Learn from other men who have journeyed this road less traveled.
Nothing of real value comes easy.
My mother’s relationship with my father was defined by constant strife over his alcoholism, gambling, and coming home late. My father was the “bad guy” in our household. We all took my mothers’ side. We were all triangulated into the relationship between her and my father. She was “safer,” because she was present and provided more comfort and attention than he. However, my mother always suffered from migraines, sudden mood swings, and other problems. I am sure raising five kids on her own took its toll on her emotionally and physically. My mother was both physically and emotionally abusive. She screamed and yelled a lot. She would leave all of us home by ourselves as she went out looking for her husband in bars. In her bursts of anger and frustration she beat us with coat hangers to settle fights and squabbles us kids had. There were no healthy boundaries set in our home. She could not handle us. And she hung on to an unhealthy relationship at all odds.
…the perfectly behaved young man…
I carried a lot of fear and shame.
There were volumes of literature on homosexuality. It was nurture versus nature, in a nutshell. But the truth was, my attractions to men were so strong, it didn’t matter what the research said. I determined that my sexual attraction had to be genetic since it was so strong. And it turned out that three of my siblings also had same-sex attraction. The genetic argument won.

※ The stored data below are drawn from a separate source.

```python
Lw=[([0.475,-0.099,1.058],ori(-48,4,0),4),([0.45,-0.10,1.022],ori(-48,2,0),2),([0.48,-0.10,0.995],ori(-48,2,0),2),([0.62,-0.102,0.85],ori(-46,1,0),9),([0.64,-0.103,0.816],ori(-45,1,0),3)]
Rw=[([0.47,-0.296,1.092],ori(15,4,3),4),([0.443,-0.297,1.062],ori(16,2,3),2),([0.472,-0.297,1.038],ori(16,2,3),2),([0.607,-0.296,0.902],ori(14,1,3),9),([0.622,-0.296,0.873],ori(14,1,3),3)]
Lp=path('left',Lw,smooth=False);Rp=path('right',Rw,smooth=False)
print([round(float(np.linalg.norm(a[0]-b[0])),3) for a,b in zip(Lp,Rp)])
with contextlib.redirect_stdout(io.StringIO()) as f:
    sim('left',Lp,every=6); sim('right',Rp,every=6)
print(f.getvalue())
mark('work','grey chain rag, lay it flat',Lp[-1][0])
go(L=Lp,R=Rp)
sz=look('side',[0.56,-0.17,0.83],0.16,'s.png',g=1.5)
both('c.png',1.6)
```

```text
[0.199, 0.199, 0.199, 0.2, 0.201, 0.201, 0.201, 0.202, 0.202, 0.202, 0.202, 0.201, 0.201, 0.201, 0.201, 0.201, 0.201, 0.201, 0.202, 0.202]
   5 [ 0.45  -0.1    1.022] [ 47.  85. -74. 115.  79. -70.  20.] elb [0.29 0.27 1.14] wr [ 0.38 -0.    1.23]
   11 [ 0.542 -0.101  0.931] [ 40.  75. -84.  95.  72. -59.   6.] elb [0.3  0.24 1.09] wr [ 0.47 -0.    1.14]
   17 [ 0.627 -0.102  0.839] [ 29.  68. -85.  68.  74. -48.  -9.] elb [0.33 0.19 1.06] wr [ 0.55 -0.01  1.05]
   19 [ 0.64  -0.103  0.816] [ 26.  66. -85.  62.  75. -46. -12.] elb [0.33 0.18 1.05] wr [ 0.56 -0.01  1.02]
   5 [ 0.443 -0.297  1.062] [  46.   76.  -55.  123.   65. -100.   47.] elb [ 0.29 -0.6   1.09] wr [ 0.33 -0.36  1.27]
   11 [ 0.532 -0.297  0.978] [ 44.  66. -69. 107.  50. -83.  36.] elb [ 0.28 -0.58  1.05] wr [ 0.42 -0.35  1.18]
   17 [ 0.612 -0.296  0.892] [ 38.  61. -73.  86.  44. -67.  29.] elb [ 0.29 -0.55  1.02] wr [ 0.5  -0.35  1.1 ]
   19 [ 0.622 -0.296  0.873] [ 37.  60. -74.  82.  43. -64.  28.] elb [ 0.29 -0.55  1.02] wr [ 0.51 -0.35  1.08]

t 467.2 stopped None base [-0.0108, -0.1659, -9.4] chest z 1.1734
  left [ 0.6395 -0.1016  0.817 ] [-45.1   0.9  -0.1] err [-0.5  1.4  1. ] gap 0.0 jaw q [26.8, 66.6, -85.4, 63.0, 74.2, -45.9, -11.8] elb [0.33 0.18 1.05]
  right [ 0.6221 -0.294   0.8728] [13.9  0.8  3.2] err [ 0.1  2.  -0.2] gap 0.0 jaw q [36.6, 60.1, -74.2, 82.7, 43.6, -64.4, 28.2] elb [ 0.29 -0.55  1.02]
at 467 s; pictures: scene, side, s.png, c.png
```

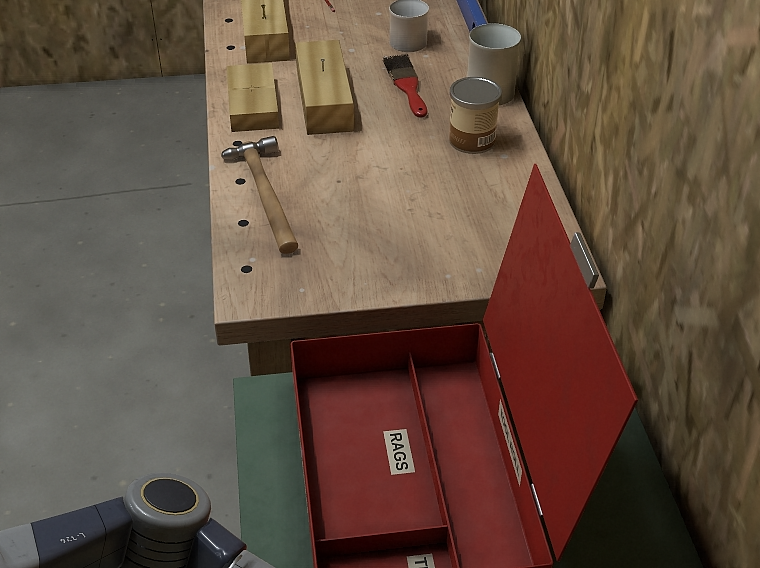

I got my degree. My girlfriend and I went our separate ways. I could not deny my attractions to men. I was “free!” I began to act out and embrace the gay life style. The first two years I had many openly gay friends. A good time consisted of us going to West Hollywood, getting drunk, and picking up guys.
Over the next 10 years, I had two five-year relationships with gay men. The first was a “cheater,” and I thank God that I never contracted AIDS. I was totally sexually obsessed with this man, and it was a difficult thing to break off the relationship. The second was an awesome man. I love him to this day, but now in a deeper way, as a brother. We built a home down in Mexico. I had found what I was looking for!
There was still something missing in my life.
Homosexual behavior is a core identity and emotional issue.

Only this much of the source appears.